The effect of quenched disorder in neutral theories

TL;DR

This paper investigates how quenched disorder influences phase transitions and symmetry breaking in neutral models like the voter model, revealing that disorder can induce phase transitions and affect symmetry breaking in low-dimensional systems.

Contribution

It demonstrates that quenched disorder prevents the separation of symmetry breaking and phase transitions in non-linear voter models, unifying these phenomena in low dimensions.

Findings

Disorder favors coexistence and induces phase transitions in the voter model.

In non-linear models, disorder couples symmetry breaking with phase transitions in low dimensions.

The Imry-Ma argument's limitations are highlighted in non-equilibrium transitions with disorder.

Abstract

We study systems with two symmetric absorbing states, such as the voter model and variations of it, which have been broadly used as minimal neutral models in genetics, population ecology, sociology, etc. We analyze the effects of a key ingredient ineluctably present in most real applications: random-field-like quenched disorder. In accord with simulations and previous findings, coexistence between the two competing states/opinions turns out to be strongly favored by disorder in the standard voter model; actually, a disorder-induced phase transition is generated for any finite system size in the presence of an arbitrary small spontaneous-inversion rate (preventing absorbing states from being stable).

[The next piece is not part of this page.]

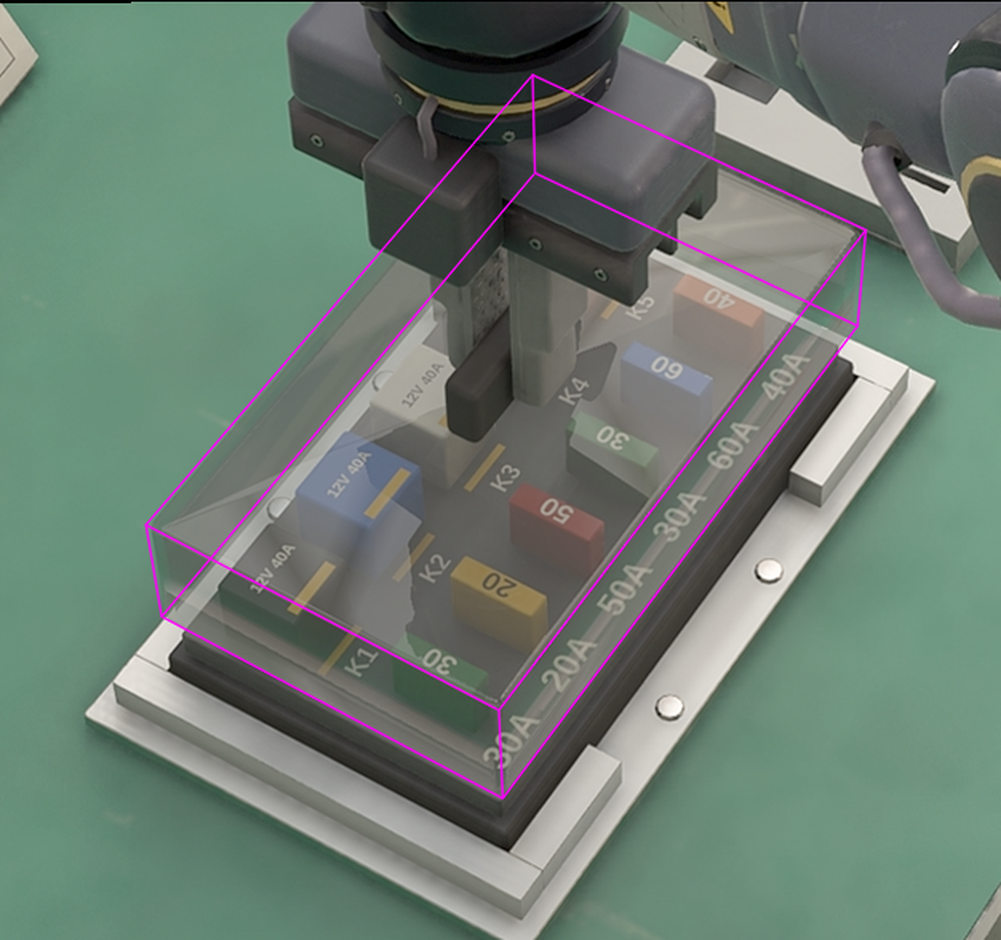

For non-linear versions of the voter model a general theory (by AlHammal et al.) explains that the spontaneous breaking of the up/down symmetry and an absorbing state phase transition can occur either together or separately, giving raise to two different scenarios. Here, we show that he presence of quenched disorder in non-linear voter models does not allow the separation of the up-down (Ising-like) symmetry breaking from the active-to-absorbing phase transition in low-dimensional systems: both phenomena can occur only simultaneously, as a consequence of the well-known Imry-Ma argument generalized to these non-equilibrium problems. When the two phenomena occur at unison, resulting into a genuinely non-equilibrium ("Generalized Voter") transition, the Imry-Ma argument is violated and the symmetry can be spontaneously broken even in low dimensions.